A região segue asfixiada em monóxido de carbono, mas a fumaça precisou atingir o Sudeste para causar revolta.
Newsletter Intercept Brasil | Sábado, 21 de setembro de 2024
Foto: Jader Souza/ Agência Brasil |
Preste atenção no mapa logo abaixo. Tire os olhos do Sudeste e veja os pontos escuros que pairam sobre a região Norte do Brasil. Isso é a concentração de monóxido de carbono na atmosfera entre julho e setembro de 2024.
O gás tóxico, que vai aumentando com o passar dos dias, é resultado da fumaça produzida pelas queimadas do agro.
Mais de 50 mil focos de incêndio foram registrados na Amazônia até o fim de agosto.
O gráfico que você vê aqui foi feito pelo divulgador científico Bruno Brezenski.
Com base em sistemas de monitoramento por satélite, ele observou que a região Norte é o epicentro da concentração do monóxido de carbono no país.
O pico de emissão do gás tóxico foi entre os dias 27 de agosto e 4 de setembro, com os incêndios criminosos.
As cidades mais afetadas estão nos estados de Rondônia, do Acre e do Amazonas.
Nesse período, o índice de emissão de monóxido de carbono na região atingiu cerca de 50 partes por milhão por mais de cinco horas seguidas em alguns momentos.

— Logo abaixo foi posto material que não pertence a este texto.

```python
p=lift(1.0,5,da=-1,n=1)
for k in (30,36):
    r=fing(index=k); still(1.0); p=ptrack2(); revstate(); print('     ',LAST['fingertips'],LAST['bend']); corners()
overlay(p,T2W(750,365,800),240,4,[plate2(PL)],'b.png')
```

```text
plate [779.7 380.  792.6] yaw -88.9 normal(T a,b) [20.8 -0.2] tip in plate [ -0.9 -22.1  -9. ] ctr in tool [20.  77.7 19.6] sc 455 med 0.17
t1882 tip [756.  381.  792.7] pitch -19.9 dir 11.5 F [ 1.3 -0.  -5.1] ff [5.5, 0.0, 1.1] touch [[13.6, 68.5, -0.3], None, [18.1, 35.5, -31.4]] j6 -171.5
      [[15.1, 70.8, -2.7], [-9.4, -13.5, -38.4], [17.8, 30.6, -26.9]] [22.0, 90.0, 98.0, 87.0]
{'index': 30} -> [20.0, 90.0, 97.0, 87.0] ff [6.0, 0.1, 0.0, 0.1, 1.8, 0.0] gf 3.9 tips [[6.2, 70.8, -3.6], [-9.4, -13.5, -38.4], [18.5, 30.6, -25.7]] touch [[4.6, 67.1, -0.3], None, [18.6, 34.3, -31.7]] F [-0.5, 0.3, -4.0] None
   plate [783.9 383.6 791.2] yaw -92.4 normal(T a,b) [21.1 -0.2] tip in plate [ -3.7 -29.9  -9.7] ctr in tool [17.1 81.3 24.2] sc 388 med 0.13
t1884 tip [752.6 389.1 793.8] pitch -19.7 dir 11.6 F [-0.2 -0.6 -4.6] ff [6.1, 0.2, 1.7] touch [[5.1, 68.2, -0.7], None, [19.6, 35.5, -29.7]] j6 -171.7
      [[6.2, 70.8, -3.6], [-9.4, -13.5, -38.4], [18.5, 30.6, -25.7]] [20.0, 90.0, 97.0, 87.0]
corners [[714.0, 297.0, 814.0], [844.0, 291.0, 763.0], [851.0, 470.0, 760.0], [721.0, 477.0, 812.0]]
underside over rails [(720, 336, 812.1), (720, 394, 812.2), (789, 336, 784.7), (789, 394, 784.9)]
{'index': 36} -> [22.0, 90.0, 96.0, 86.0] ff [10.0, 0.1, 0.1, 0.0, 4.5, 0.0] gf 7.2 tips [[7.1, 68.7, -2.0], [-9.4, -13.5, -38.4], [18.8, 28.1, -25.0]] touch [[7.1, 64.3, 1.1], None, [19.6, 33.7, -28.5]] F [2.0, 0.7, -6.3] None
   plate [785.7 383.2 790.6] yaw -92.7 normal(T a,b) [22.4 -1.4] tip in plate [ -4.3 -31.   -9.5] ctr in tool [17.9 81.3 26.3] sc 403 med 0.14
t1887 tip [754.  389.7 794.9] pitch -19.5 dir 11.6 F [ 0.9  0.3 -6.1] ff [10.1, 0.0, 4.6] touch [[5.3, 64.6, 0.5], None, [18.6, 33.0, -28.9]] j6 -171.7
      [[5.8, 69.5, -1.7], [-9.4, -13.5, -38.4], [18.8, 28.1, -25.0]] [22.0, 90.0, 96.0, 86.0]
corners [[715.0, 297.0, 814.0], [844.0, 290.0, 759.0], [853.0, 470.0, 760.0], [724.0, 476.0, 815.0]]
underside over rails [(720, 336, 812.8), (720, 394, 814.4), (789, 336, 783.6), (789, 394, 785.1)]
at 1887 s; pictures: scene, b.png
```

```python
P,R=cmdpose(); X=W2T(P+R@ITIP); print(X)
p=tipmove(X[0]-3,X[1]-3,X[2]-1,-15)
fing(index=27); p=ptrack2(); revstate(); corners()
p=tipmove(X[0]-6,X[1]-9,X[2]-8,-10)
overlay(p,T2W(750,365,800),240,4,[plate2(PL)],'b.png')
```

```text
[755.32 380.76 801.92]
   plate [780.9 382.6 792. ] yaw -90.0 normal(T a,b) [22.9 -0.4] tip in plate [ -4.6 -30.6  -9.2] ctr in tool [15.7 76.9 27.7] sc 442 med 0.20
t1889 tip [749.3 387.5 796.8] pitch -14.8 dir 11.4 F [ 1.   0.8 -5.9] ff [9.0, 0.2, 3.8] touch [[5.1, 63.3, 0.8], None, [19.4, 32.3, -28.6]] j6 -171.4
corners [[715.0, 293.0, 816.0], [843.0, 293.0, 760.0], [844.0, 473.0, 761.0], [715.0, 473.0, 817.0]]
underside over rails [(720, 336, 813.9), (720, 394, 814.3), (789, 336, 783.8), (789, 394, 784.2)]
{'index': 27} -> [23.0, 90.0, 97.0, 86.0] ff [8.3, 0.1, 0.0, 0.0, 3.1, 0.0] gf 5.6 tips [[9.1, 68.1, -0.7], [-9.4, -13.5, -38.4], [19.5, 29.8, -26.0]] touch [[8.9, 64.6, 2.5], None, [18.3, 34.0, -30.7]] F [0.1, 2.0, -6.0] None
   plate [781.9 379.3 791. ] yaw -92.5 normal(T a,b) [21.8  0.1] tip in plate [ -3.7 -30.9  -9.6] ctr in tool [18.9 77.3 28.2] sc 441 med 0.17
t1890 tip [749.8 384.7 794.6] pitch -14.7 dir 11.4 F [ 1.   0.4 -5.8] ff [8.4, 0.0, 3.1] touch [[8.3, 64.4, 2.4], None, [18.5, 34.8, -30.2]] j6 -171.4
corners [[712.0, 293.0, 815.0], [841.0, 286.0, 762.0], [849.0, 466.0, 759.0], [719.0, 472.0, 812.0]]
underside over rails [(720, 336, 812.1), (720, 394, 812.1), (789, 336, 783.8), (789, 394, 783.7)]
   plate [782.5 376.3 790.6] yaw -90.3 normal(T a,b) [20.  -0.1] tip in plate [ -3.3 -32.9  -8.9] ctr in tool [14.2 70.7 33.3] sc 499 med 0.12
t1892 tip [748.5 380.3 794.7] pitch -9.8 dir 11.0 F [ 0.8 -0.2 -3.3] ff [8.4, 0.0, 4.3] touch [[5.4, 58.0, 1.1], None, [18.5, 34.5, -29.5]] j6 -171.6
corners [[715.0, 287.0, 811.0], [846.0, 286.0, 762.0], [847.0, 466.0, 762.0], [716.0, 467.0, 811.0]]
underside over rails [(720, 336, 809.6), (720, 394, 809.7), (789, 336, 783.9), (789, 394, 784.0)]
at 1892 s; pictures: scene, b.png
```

De acordo com o Conselho Nacional do Meio Ambiente, uma pessoa só deveria ficar exposta a um índice de, no máximo, 35 partes por milhão por até uma hora.
Quando inalado, monóxido de carbono provoca dor de cabeça, enjoos, sonolência e confusão mental. Se o tempo de exposição for muito grande, a pessoa pode sofrer um envenenamento grave e morrer.
O problema é maior porque o monóxido de carbono é apenas um dos compostos emitidos pela fumaça das queimadas. Uma estimativa feita pelo Instituto de Pesquisa Ambiental da Amazônia mostrou o impacto dos incêndios ocorridos na Amazônia entre junho e agosto de 2024.
Nesse período, foram queimados mais de dois milhões de hectares de floresta e emitidos 31,5 milhões de toneladas de CO2 equivalente, ou seja, uma junção de gases de efeito estufa que causam o aquecimento global. Isso é quase o que a Noruega emite no ano inteiro.
A situação está longe de se resolver. O ar intragável devido às queimadas se junta à seca dos rios e leva o Amazonas a um cenário ambiental crítico. Na última quinta-feira, dia 19, Manaus amanheceu novamente encoberta por fumaça.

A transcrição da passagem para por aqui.